To serve you better it just means do it yourself

Why...

Has the concept of service become a lost art and rarer than a redneck with all his teeth? It is an anomaly that we live in an age with every company, from car insurance to incontinence pads, to mobile phone providers, shouting about service, yet not really giving any. Customer Service is on life support. You can experience its death throws in shop assistants who don’t look up when you approach them, people who leave you on hold for a couple of millennia, to being rebuked for misplacing a dry-cleaning ticket etc. Top of the list of people I would like to recommend a visit to the vivisectionist are restauranteurs who present you with sliding scale charges. These starting at (clearly in their opinion a mean and piffly) 15% via 20% to clearly a justifiable 25%.  Add VAT at 20% and before you have so much as nibbled a grissini stick nearly half your bill has been swallowed by tax and services. I appreciate waiters are underpaid but for the life of me I cannot understand why this extra is simply not built into the bill. It’s not as if you can order a meal without a waiter. Seems as basic a requirement in a restaurant as food and a chef. If I have received spectacular service, I leave an amount at my discretion. It’s never a percentage that I have been nudged into paying because it’s printed out and therefore looks official. It’s usually a few pound notes rounded up or down as I see fit.

...and another thing

Anytime you see the words ‘to serve you better’ simply means ‘we simply cannot be bothered to offer this service, but we are happy to let you do it’. Hence the rash of hotel rooms with mini-bars, coffee machines and shoe polish pads instead of room service or being able to leave my loafers outside the door for someone else to polish them.

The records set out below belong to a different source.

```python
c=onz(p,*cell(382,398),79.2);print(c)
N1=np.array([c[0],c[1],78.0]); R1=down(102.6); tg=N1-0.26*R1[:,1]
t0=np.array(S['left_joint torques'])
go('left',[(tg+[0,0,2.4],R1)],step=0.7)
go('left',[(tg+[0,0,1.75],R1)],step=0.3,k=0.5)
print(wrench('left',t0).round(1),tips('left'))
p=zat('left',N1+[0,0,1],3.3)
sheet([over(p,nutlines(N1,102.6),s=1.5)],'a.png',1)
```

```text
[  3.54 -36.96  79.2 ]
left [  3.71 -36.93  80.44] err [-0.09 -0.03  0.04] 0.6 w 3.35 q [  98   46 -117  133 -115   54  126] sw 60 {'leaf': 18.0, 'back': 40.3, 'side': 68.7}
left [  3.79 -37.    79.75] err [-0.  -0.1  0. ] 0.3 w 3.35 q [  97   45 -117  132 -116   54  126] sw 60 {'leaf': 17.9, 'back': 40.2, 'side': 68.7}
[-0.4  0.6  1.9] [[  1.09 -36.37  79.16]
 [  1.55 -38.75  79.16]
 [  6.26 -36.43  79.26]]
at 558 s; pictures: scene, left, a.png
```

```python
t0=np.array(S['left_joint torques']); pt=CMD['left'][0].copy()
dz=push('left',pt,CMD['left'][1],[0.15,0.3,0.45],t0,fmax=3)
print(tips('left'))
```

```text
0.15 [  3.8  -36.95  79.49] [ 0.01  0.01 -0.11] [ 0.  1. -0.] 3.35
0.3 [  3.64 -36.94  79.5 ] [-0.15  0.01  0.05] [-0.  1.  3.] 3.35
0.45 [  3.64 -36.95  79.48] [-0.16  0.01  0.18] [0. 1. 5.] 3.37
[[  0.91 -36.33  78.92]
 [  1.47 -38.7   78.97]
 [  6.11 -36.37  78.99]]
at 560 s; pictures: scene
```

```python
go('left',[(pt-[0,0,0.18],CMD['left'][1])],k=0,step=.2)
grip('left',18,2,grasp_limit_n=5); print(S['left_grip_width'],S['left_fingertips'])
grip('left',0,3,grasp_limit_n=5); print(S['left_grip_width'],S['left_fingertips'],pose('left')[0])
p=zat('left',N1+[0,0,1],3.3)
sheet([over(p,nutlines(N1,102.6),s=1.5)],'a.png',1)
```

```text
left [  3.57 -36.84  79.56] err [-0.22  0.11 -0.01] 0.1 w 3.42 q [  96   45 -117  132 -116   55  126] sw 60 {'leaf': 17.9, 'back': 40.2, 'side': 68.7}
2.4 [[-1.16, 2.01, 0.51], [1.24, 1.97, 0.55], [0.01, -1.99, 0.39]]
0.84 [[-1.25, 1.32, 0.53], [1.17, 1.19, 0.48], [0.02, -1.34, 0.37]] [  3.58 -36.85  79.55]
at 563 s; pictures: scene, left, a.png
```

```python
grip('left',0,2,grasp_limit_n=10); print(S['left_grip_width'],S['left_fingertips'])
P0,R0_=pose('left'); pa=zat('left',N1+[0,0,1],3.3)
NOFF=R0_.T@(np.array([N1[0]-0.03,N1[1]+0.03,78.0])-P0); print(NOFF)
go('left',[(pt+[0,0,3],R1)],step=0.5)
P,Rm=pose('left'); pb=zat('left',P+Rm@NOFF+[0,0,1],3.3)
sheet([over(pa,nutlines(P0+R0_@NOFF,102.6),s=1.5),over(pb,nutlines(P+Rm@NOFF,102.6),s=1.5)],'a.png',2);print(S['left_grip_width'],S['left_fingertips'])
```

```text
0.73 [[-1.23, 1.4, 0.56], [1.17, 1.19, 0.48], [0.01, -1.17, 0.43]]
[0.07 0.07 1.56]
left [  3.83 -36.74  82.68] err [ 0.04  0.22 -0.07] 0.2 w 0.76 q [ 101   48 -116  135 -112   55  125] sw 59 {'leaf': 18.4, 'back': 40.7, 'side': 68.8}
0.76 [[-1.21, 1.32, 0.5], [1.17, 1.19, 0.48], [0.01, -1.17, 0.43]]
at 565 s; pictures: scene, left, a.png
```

Does this mean eventually I will be checking into an NHS hospital with an appendicitis and there will be a vending machine ‘to serve me better’ with a scalpel, local anaesthetic and an instructions booklet on how to perform the operation myself?

Service requires people.  Any company whose customer service consists of email contact, punching numbers on my phone or speaking slowly so a computer is not offering me a service… is a machine designed to save the service provider money. Just as important, all machines are programmed to self-destruct rather than say ‘sorry’, or ‘let me compensate you’.

...and another thing

I rarely give personal examples, but this is a classic case of the service malaise that has spread even to the luxury market. The reason we pay a silly premium to Gucci, Rolls Royce, Net Jets, Bulgari, Louis Vuitton etc. is we expect a certain level of service. Getting my ass kissed in return for overpaying. That’s the trade-off.

 Recently I bought my wife a very fancy schmanzy white gold watch as a thank you for moving house. I asked her to photograph her wrist with a tape measure to see her size. I gave the photo to Cartier. They measured the watch and said we needed three more links which were £750 each. I paid through gritted teeth and took the watch back to Malta. The next day I sent Cartier a photo of the watch hanging like a loop earring around my wife’s wrist. The bracelet was so large she could pull the whole thing over her wrist with the clasp closed.

 Naturally I said to Cartier we will remove the excess links at Cartier Malta and return them and ask to be refunded. Cartier London declined saying once bought it was my item and the small print excluded returns. This email of course came courtesy of a lady in customer service.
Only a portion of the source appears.